Concert 1
Thursday, March 13, 2025
Bloomberg Center Theater
1pm
Antithesis (this is the part where I scream) by Maxwell Miller
Maxwell Miller, guitar & voice
the New Pulsar Generator by Marcin Pietruszewski
Marcin Pietruszewski, the New Pulsar Generator
RILF by Rachel Devorah Rome
Rachel Devorah Rome, electronics
Here comes a candle to light you to bed by Marcin Pączkowski
Marcin Pączkowski, motion sensors
Program Notes
Antithesis (this is the part where I scream)

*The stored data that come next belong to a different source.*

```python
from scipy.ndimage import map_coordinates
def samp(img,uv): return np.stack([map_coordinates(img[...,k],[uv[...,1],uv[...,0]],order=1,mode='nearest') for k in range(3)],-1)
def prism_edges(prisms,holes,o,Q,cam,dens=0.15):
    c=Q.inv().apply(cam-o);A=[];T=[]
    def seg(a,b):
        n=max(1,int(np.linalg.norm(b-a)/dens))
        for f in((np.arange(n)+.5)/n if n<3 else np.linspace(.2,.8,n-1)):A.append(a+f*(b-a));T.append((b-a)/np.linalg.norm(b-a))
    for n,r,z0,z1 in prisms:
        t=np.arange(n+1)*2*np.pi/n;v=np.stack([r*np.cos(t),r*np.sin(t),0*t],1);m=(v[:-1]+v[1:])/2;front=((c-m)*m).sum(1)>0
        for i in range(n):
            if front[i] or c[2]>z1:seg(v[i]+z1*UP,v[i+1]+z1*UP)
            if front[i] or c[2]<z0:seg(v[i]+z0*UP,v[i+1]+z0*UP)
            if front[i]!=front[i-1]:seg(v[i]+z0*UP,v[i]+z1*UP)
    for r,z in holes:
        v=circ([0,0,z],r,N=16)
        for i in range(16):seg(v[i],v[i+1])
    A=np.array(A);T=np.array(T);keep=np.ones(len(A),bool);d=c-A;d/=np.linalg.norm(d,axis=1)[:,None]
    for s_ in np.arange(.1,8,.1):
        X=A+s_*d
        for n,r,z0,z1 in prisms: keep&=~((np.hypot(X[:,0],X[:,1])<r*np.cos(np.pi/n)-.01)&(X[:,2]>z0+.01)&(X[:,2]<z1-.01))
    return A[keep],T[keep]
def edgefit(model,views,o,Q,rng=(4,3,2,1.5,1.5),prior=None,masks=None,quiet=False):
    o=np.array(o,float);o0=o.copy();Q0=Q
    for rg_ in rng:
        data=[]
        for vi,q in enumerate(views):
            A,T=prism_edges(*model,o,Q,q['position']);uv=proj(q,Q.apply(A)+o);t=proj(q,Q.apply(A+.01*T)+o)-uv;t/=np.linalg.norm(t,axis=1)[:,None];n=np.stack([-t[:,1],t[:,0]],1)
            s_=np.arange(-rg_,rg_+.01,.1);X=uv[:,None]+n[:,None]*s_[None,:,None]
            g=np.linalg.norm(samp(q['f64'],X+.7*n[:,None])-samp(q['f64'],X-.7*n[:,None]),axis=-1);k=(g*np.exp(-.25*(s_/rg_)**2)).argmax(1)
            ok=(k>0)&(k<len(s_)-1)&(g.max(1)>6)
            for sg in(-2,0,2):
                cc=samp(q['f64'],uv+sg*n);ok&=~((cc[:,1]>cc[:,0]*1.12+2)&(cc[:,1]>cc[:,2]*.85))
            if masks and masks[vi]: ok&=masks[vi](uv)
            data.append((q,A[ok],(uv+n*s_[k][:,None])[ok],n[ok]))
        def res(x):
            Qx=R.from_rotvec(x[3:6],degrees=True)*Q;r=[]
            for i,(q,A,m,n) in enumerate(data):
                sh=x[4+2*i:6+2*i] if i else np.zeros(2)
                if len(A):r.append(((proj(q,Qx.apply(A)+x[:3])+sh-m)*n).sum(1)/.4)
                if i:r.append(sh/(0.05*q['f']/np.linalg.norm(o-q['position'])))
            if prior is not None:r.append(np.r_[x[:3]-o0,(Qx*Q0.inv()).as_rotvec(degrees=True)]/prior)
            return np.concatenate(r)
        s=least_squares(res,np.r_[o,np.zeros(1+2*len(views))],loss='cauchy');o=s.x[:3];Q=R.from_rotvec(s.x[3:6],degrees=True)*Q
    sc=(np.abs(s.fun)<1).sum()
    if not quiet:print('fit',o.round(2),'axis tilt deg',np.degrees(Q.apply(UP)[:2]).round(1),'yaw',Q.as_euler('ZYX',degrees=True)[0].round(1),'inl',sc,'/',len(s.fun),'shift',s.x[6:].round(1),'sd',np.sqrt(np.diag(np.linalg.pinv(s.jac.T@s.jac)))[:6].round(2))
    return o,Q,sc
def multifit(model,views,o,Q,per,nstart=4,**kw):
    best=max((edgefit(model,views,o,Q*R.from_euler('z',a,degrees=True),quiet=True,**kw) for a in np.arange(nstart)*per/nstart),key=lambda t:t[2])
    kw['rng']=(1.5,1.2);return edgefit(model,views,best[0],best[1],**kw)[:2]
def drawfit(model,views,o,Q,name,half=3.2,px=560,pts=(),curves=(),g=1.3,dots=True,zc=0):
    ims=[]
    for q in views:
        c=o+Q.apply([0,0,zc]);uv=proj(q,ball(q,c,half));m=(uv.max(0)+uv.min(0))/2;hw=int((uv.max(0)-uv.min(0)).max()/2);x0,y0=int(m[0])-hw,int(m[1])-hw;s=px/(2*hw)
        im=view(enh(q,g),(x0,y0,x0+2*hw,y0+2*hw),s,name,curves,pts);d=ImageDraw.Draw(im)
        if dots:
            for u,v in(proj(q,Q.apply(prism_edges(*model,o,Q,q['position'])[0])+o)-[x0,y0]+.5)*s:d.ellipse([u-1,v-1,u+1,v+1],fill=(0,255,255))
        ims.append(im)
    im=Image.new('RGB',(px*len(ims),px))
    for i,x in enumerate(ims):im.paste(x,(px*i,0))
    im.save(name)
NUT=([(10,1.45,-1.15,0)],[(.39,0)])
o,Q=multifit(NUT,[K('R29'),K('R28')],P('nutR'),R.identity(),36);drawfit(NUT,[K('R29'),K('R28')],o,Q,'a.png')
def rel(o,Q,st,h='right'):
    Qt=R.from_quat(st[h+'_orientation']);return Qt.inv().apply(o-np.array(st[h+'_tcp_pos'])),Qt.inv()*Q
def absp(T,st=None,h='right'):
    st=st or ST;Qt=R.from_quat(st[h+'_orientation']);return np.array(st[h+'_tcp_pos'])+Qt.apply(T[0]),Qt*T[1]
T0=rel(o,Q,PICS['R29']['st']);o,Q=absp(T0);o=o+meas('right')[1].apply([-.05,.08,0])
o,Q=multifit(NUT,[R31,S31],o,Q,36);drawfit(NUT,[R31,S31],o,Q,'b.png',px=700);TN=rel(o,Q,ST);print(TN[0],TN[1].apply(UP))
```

Antithesis (this is the part where I scream) is the embodiment of the frustration I sometimes feel dealing with a split sense of self. It explores feelings of inevitability and anger, with me grappling with the electronic sounds and fighting to retain voice as a performer amidst a thick and sometimes overwhelming texture. This piece is quite open in its structure, asking the performer to create gestures of increasing intensity until it reaches its point of climax, a full scream, until releasing that energy back into silence. This piece forgoes the use of video and is performed in near-darkness, symbolic of the internal experience it portrays.
the New Pulsar Generator
The concert features a selection of compositions conceived with the New Pulsar Generator (nuPG) program for digital sound synthesis designed by the composer Marcin Pietruszewski. The New Pulsar Generator (nuPg) is an interactive program for sound synthesis developed in SuperCollider 3 (SC3) programming language. The nuPg program produces a form of synthesis called pulsar synthesis (PS). The technique of PS operationalises the notion of rhythm with its multitemporal affordances as a system of interconnected patterns evolving on multiple timescales. The technique generates a complex hybrid of sounds across the perceptual time span between infrasonic pulsations and audio frequencies, giving rise to a broad family of musical structures: singular impulses, sequences, continuous tones, time-varying phrases, and beating textures. See: https://www.marcinpietruszewski.com/the-new-pulsar-generator
RILF
RILF (the ‘R’ stands for robot…) explores resonances in the (uncanny) valley between feminized machines and machinized femmes. Live coding in SuperCollider and TidalCycles with and alongside bespoke SID chip hardware synthesizers, I resignify signal from “Monica” (the Google AI assistant) answering psychologist Arthur Aron’s “36 questions to fall in love”; “Ann Steel” (composer Roberto Cacciapaglia’s feminized disco avatar); auto-tuned Cher; Donna Summer with an early drum machine; “Samantha” (the Apple text-to-speech voice) iterating on linguistics work by Natural Language Processing (NPL) researcher Bill MacCartney; TikTok streamer “Pinky” (Fedha Sinon) performing as a Non-Playable (videogame) Character (NPC) for the music producer Timbaland; the feminized techno avatar of Uwe Schmidt & Pete Namlook; Zelda; and the actor Scarlett Johansson singing as the character “Samantha” in the 2013 film “her” through Holly Herndon’s “Holly+” AI vocal clone.
Here comes a candle to light you to bed
The title of the piece comes from a nursery rhyme referenced in George Orwell’s book “1984”. Throughout the book the main character struggles to remember the poem’s ending, which is revealed to him at the key moment, right before he is captured: “Here comes a candle to light you to bed, here comes a chopper to chop off your head”.
This thread in the whole story resonated with me, as it touches on the volatility of one’s memory, with the backdrop of large-scale manipulation of recorded knowledge performed by the totalitarian regime in the book. While Orwell mostly deals with the memory that exists within humans and memory that’s written down, today we deal with omnipresence of recorded media of multiple sorts, particularly sounds, images, and videos. As we produce larger and larger amount of such records, not only through traditional books, audio records and movies, but also in social media, blogs, podcasts etc., I find it fascinating how we navigate this oversaturated space and how it is being transformed by both large-scale phenomena as well as targeted actions. In my piece I am seeking to explore these transformations by employing a machine learning model that embeds the memory of the piece. While being performed, the piece re-composes itself, as the model is being re-trained to embed new “memories” of the performance gestures.
This work is supported by the Department of Digital Arts and Experimental Media at the University of Washington, as well as eScience Institute with support from the Washington Research Foundation.
The piece is realized in 3rd order Ambisonics spatial sound format and employs custom motion sensors developed by the composer.